A state House panel decided Tuesday that lawmakers should be able to stop the Jindal administration’s new health-care delivery system for the poor if it’s not working.
The Health and Welfare Committee voted 12-2 to send the Senate-passed legislation to the House for debate.
State health agency officials did not testify against the legislation, but are working behind the scenes to defeat it.
Jindal press secretary Kyle Plotkin said the governor is “watching the bill” when asked about a potential veto.
Approval of the measure came over the objection of committee Chairwoman state Rep. Kay Katz, R-Monroe, who wanted lawmakers to receive reports on the program’s progress and recommend changes.
But Senate Bill 207’s sponsor, Senate health panel Chairwoman Willie Mount, said lawmakers need to be in a position to halt the program if it is not meeting the health-care needs of constituents and alienating providers.
“We need the legislative branch, an equal branch, to have a part as we move forward with this managed-care option,” said Mount, D-Lake Charles.
Gov. Bobby Jindal’s health agency is preparing to phase in “community care networks,” statewide starting in 2012 in the New Orleans area.
Under the plan, private insurance companies or other third-party entities would be responsible for the care of two-thirds of the state’s 1.2 million Medicaid recipients — mainly children.
The insurers, or third-party entities, would develop health-care networks of physicians, hospitals and others to provide patient care under either a pre-paid or shared-risk model — all financed with billions of taxpayer dollars.
The CCN plan has been controversial from the start, with health-care providers and lawmakers complaining that it diverts health-care dollars into insurance company profits.
State Sen.
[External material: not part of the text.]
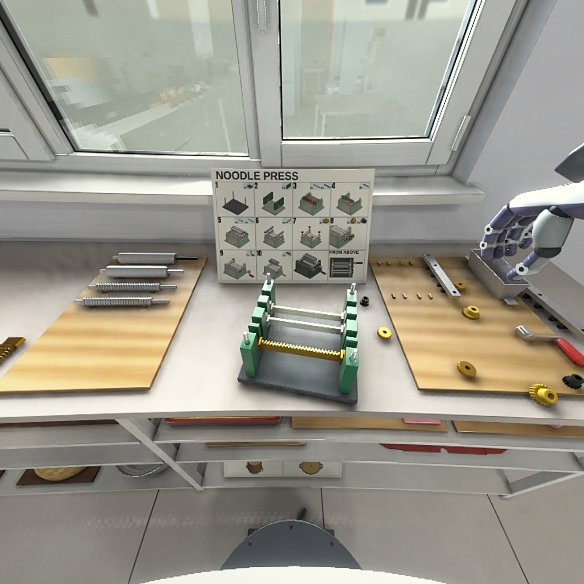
Joe McPherson, D-Woodworth, said Jindal bypassed the Legislature to embark on the program — a major change in the way health care is delivered for lawmakers’ constituents.
Now its only recourse is to monitor the program closely — using the same performance criteria in contracts — and have authority to cancel it, McPherson said.
McPherson said Jindal “slipped” language in the state budget bill authorizing the program after lawmakers had rejected the idea, then tried to implement it by emergency rule, which lawmakers stopped.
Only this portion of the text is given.